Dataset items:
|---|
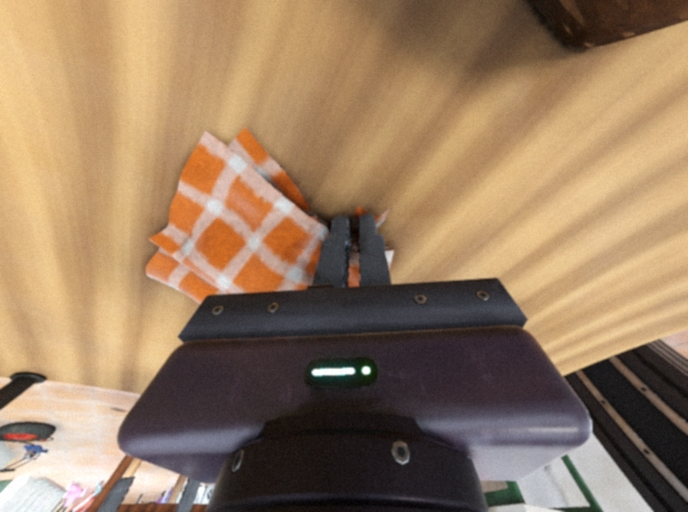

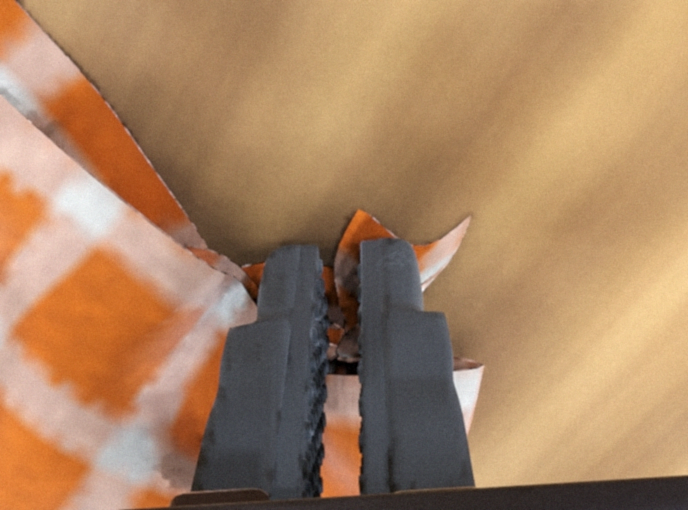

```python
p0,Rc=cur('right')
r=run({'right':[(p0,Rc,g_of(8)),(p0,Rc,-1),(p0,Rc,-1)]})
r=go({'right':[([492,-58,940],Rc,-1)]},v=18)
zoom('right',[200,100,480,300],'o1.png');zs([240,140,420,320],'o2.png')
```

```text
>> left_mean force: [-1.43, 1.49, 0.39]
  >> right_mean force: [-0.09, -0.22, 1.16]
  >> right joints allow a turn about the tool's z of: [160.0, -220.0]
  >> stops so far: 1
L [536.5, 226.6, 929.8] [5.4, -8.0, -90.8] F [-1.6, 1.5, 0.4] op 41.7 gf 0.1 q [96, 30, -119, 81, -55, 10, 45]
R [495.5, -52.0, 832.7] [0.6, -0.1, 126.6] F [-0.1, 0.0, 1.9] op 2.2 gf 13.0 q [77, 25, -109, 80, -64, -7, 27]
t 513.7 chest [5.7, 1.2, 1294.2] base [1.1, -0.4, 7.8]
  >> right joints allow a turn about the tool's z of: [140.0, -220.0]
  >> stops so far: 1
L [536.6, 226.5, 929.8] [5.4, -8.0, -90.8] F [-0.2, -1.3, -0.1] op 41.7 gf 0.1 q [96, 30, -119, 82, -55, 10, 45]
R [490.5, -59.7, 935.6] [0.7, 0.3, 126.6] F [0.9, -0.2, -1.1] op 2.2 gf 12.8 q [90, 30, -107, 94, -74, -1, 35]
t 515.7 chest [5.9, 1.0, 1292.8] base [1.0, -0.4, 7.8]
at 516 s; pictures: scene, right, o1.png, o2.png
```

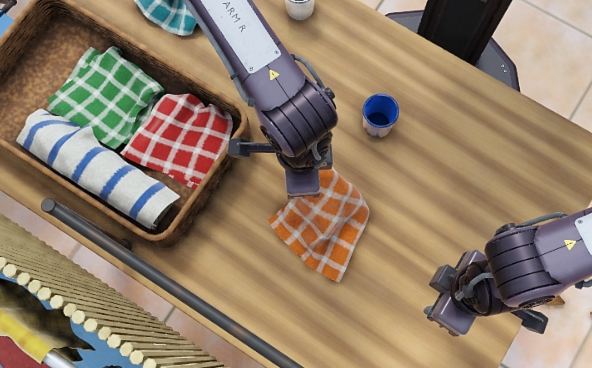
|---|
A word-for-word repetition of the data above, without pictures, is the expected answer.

```python
p0,Rc=cur('right')
r=run({'right':[(p0,Rc,g_of(8)),(p0,Rc,-1),(p0,Rc,-1)]})
r=go({'right':[([492,-58,940],Rc,-1)]},v=18)
zoom('right',[200,100,480,300],'o1.png');zs([240,140,420,320],'o2.png')
```

```text
>> left_mean force: [-1.43, 1.49, 0.39]
  >> right_mean force: [-0.09, -0.22, 1.16]
  >> right joints allow a turn about the tool's z of: [160.0, -220.0]
  >> stops so far: 1
L [536.5, 226.6, 929.8] [5.4, -8.0, -90.8] F [-1.6, 1.5, 0.4] op 41.7 gf 0.1 q [96, 30, -119, 81, -55, 10, 45]
R [495.5, -52.0, 832.7] [0.6, -0.1, 126.6] F [-0.1, 0.0, 1.9] op 2.2 gf 13.0 q [77, 25, -109, 80, -64, -7, 27]
t 513.7 chest [5.7, 1.2, 1294.2] base [1.1, -0.4, 7.8]
  >> right joints allow a turn about the tool's z of: [140.0, -220.0]
  >> stops so far: 1
L [536.6, 226.5, 929.8] [5.4, -8.0, -90.8] F [-0.2, -1.3, -0.1] op 41.7 gf 0.1 q [96, 30, -119, 82, -55, 10, 45]
R [490.5, -59.7, 935.6] [0.7, 0.3, 126.6] F [0.9, -0.2, -1.1] op 2.2 gf 12.8 q [90, 30, -107, 94, -74, -1, 35]
t 515.7 chest [5.9, 1.0, 1292.8] base [1.0, -0.4, 7.8]
at 516 s; pictures: scene, right, o1.png, o2.png
```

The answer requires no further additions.